On this episode of Data Driven, we explore the topic of distributed computing frameworks for AI and ML workloads.
Frank discusses the advancements of Ray, a new technology based on Python language, with performance enhancements that could range from 10-12 times faster to thousands of times faster in extreme cases.
We delve into the power of open source artificial intelligence and how it can aid data endeavors to accelerate these efforts. Along the way, we touch upon IBM and Red Hat’s partnership, the evolution of technology, the importance of problem-specific solutions, and more.
Stay tuned for a new episode of “Data Driven” and a special segment from our speaker on the potential AI holds for our future.
[00:01:50] Ray is a new computing framework for AI/ML, may replace Spark, based on Python, can free people from PySpark.
[00:03:49] Speaker has a MacBook M2 and prefers it over Windows. They enjoy stream-side streaming and wrote an article prompted by a question at work about a new technology claiming to be the next big data processing framework.

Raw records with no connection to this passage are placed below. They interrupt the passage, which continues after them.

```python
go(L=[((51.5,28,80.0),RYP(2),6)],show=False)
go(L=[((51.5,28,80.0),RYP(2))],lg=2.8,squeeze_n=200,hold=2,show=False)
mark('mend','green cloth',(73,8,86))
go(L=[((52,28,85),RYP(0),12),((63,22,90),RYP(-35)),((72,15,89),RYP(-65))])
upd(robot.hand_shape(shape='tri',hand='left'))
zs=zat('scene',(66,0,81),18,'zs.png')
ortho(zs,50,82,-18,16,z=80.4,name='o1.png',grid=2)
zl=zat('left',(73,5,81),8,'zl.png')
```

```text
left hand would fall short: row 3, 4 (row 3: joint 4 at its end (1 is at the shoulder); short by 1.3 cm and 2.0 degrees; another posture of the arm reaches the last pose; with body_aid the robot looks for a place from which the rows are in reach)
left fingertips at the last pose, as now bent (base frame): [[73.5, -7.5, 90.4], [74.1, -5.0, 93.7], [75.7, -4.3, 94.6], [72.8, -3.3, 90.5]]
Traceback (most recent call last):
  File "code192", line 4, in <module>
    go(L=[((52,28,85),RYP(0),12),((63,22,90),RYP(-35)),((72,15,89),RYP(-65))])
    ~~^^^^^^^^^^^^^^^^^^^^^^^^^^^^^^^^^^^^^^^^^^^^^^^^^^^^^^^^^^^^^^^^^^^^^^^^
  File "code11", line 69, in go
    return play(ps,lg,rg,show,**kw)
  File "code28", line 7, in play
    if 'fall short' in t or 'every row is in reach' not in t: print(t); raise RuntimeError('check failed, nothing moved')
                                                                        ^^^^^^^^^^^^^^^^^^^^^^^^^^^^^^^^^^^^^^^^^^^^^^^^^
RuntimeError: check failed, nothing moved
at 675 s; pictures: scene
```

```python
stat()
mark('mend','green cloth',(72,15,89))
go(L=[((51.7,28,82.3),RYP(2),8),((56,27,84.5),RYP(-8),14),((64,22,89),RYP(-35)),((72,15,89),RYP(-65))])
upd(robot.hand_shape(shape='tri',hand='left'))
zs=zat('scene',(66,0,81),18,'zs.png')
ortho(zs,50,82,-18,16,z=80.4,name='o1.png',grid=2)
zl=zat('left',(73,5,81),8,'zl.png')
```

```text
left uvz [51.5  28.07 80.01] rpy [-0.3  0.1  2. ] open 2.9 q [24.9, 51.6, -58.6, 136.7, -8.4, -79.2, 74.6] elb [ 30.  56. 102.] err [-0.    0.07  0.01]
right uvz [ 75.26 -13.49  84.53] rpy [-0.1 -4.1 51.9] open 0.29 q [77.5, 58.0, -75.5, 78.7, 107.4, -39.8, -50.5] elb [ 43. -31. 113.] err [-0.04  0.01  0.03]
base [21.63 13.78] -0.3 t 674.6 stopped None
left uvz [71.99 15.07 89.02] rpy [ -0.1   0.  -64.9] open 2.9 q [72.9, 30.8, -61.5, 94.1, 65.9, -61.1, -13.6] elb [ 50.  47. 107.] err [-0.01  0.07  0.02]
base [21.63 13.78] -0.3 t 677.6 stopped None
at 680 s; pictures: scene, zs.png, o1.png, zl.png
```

They believe Ray still has an advantage.
[00:06:51] Webinar about power of IBM-Red Hat partnership in AI. Speaker mentions travel with family and introduces production assistant.

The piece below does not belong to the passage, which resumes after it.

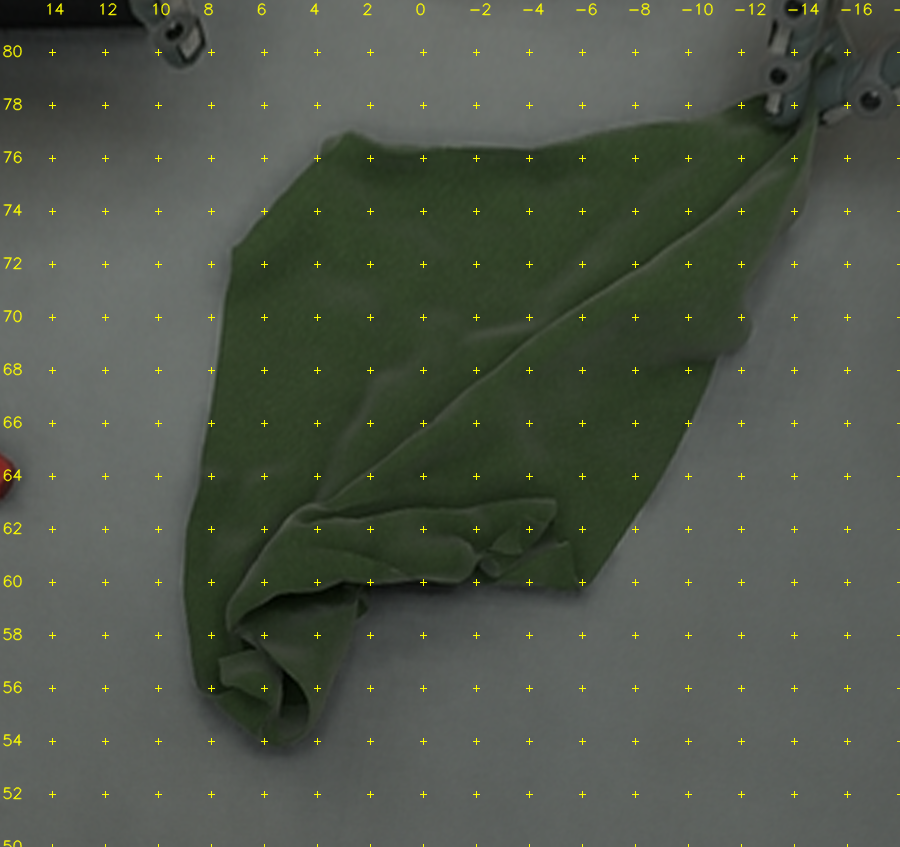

[00:11:34] Tech anticipated, surprised by speed of Chat GPT. Some dismiss as a fad, but it’s different from predictive text like comparing paper airplane to an Airbus A 380, based on same principles but very different in implementation and technology.
[00:13:30] Encourage attendance at AI webinar showcasing ethical concerns. Open source needed for transparency and risk-sharing. AI impact on all, even entry-level jobs and economy.